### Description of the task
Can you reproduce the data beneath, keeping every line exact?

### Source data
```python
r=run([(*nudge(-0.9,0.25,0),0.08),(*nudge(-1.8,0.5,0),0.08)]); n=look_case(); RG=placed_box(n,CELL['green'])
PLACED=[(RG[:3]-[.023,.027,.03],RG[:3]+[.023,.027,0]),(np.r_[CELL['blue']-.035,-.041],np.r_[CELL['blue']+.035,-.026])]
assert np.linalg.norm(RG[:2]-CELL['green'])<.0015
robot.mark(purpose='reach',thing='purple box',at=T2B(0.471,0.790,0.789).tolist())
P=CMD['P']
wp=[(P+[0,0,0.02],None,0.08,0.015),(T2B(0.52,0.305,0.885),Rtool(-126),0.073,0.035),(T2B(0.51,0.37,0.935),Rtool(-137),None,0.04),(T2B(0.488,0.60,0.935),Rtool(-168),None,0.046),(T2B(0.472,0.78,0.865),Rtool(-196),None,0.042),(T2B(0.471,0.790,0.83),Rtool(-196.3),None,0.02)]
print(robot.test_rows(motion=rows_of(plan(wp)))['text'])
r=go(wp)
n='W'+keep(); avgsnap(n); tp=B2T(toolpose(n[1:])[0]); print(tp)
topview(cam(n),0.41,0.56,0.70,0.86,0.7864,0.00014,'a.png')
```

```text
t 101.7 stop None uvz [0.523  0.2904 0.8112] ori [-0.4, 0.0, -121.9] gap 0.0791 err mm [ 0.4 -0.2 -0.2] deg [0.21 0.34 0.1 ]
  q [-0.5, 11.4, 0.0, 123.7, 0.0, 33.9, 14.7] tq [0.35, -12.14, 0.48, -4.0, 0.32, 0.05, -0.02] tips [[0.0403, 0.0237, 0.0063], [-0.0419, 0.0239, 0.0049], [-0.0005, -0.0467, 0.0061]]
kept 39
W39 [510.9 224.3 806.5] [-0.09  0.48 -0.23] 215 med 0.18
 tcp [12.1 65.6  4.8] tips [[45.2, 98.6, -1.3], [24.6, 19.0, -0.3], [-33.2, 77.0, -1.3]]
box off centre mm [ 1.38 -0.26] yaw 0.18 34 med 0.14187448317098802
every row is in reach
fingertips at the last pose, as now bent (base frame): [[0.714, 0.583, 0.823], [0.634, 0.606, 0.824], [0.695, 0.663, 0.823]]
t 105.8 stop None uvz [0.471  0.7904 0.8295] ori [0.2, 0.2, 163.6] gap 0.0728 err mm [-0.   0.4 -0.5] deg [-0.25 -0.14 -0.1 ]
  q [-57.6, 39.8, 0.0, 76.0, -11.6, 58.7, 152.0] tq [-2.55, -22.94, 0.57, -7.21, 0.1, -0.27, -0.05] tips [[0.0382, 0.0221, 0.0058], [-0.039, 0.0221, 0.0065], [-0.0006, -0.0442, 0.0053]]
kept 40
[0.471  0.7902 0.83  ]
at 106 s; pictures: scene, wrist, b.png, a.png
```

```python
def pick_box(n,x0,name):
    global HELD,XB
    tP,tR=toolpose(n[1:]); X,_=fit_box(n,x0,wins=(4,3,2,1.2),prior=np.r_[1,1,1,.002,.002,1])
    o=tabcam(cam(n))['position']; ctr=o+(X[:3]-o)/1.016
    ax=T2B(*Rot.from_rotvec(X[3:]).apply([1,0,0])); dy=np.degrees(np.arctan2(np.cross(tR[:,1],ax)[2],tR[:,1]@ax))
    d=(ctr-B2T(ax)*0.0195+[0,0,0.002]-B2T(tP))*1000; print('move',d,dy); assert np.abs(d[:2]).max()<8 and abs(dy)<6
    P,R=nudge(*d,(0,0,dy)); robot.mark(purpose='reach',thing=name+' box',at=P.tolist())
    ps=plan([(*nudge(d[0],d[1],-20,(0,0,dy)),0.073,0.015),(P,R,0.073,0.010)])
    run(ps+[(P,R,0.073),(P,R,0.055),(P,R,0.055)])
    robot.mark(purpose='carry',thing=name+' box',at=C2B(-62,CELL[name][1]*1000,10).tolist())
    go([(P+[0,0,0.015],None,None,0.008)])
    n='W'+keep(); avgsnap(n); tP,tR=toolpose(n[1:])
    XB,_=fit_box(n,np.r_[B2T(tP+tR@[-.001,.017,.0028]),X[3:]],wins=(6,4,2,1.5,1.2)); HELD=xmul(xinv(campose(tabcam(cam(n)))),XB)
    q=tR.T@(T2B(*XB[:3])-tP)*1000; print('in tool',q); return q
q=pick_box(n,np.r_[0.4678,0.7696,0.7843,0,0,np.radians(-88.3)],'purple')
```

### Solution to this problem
```python
r=run([(*nudge(-0.9,0.25,0),0.08),(*nudge(-1.8,0.5,0),0.08)]); n=look_case(); RG=placed_box(n,CELL['green'])
PLACED=[(RG[:3]-[.023,.027,.03],RG[:3]+[.023,.027,0]),(np.r_[CELL['blue']-.035,-.041],np.r_[CELL['blue']+.035,-.026])]
assert np.linalg.norm(RG[:2]-CELL['green'])<.0015
robot.mark(purpose='reach',thing='purple box',at=T2B(0.471,0.790,0.789).tolist())
P=CMD['P']
wp=[(P+[0,0,0.02],None,0.08,0.015),(T2B(0.52,0.305,0.885),Rtool(-126),0.073,0.035),(T2B(0.51,0.37,0.935),Rtool(-137),None,0.04),(T2B(0.488,0.60,0.935),Rtool(-168),None,0.046),(T2B(0.472,0.78,0.865),Rtool(-196),None,0.042),(T2B(0.471,0.790,0.83),Rtool(-196.3),None,0.02)]
print(robot.test_rows(motion=rows_of(plan(wp)))['text'])
r=go(wp)
n='W'+keep(); avgsnap(n); tp=B2T(toolpose(n[1:])[0]); print(tp)
topview(cam(n),0.41,0.56,0.70,0.86,0.7864,0.00014,'a.png')
```

```text
t 101.7 stop None uvz [0.523  0.2904 0.8112] ori [-0.4, 0.0, -121.9] gap 0.0791 err mm [ 0.4 -0.2 -0.2] deg [0.21 0.34 0.1 ]
  q [-0.5, 11.4, 0.0, 123.7, 0.0, 33.9, 14.7] tq [0.35, -12.14, 0.48, -4.0, 0.32, 0.05, -0.02] tips [[0.0403, 0.0237, 0.0063], [-0.0419, 0.0239, 0.0049], [-0.0005, -0.0467, 0.0061]]
kept 39
W39 [510.9 224.3 806.5] [-0.09  0.48 -0.23] 215 med 0.18
 tcp [12.1 65.6  4.8] tips [[45.2, 98.6, -1.3], [24.6, 19.0, -0.3], [-33.2, 77.0, -1.3]]
box off centre mm [ 1.38 -0.26] yaw 0.18 34 med 0.14187448317098802
every row is in reach
fingertips at the last pose, as now bent (base frame): [[0.714, 0.583, 0.823], [0.634, 0.606, 0.824], [0.695, 0.663, 0.823]]
t 105.8 stop None uvz [0.471  0.7904 0.8295] ori [0.2, 0.2, 163.6] gap 0.0728 err mm [-0.   0.4 -0.5] deg [-0.25 -0.14 -0.1 ]
  q [-57.6, 39.8, 0.0, 76.0, -11.6, 58.7, 152.0] tq [-2.55, -22.94, 0.57, -7.21, 0.1, -0.27, -0.05] tips [[0.0382, 0.0221, 0.0058], [-0.039, 0.0221, 0.0065], [-0.0006, -0.0442, 0.0053]]
kept 40
[0.471  0.7902 0.83  ]
at 106 s; pictures: scene, wrist, b.png, a.png
```

```python
def pick_box(n,x0,name):
    global HELD,XB
    tP,tR=toolpose(n[1:]); X,_=fit_box(n,x0,wins=(4,3,2,1.2),prior=np.r_[1,1,1,.002,.002,1])
    o=tabcam(cam(n))['position']; ctr=o+(X[:3]-o)/1.016
    ax=T2B(*Rot.from_rotvec(X[3:]).apply([1,0,0])); dy=np.degrees(np.arctan2(np.cross(tR[:,1],ax)[2],tR[:,1]@ax))
    d=(ctr-B2T(ax)*0.0195+[0,0,0.002]-B2T(tP))*1000; print('move',d,dy); assert np.abs(d[:2]).max()<8 and abs(dy)<6
    P,R=nudge(*d,(0,0,dy)); robot.mark(purpose='reach',thing=name+' box',at=P.tolist())
    ps=plan([(*nudge(d[0],d[1],-20,(0,0,dy)),0.073,0.015),(P,R,0.073,0.010)])
    run(ps+[(P,R,0.073),(P,R,0.055),(P,R,0.055)])
    robot.mark(purpose='carry',thing=name+' box',at=C2B(-62,CELL[name][1]*1000,10).tolist())
    go([(P+[0,0,0.015],None,None,0.008)])
    n='W'+keep(); avgsnap(n); tP,tR=toolpose(n[1:])
    XB,_=fit_box(n,np.r_[B2T(tP+tR@[-.001,.017,.0028]),X[3:]],wins=(6,4,2,1.5,1.2)); HELD=xmul(xinv(campose(tabcam(cam(n)))),XB)
    q=tR.T@(T2B(*XB[:3])-tP)*1000; print('in tool',q); return q
q=pick_box(n,np.r_[0.4678,0.7696,0.7843,0,0,np.radians(-88.3)],'purple')
```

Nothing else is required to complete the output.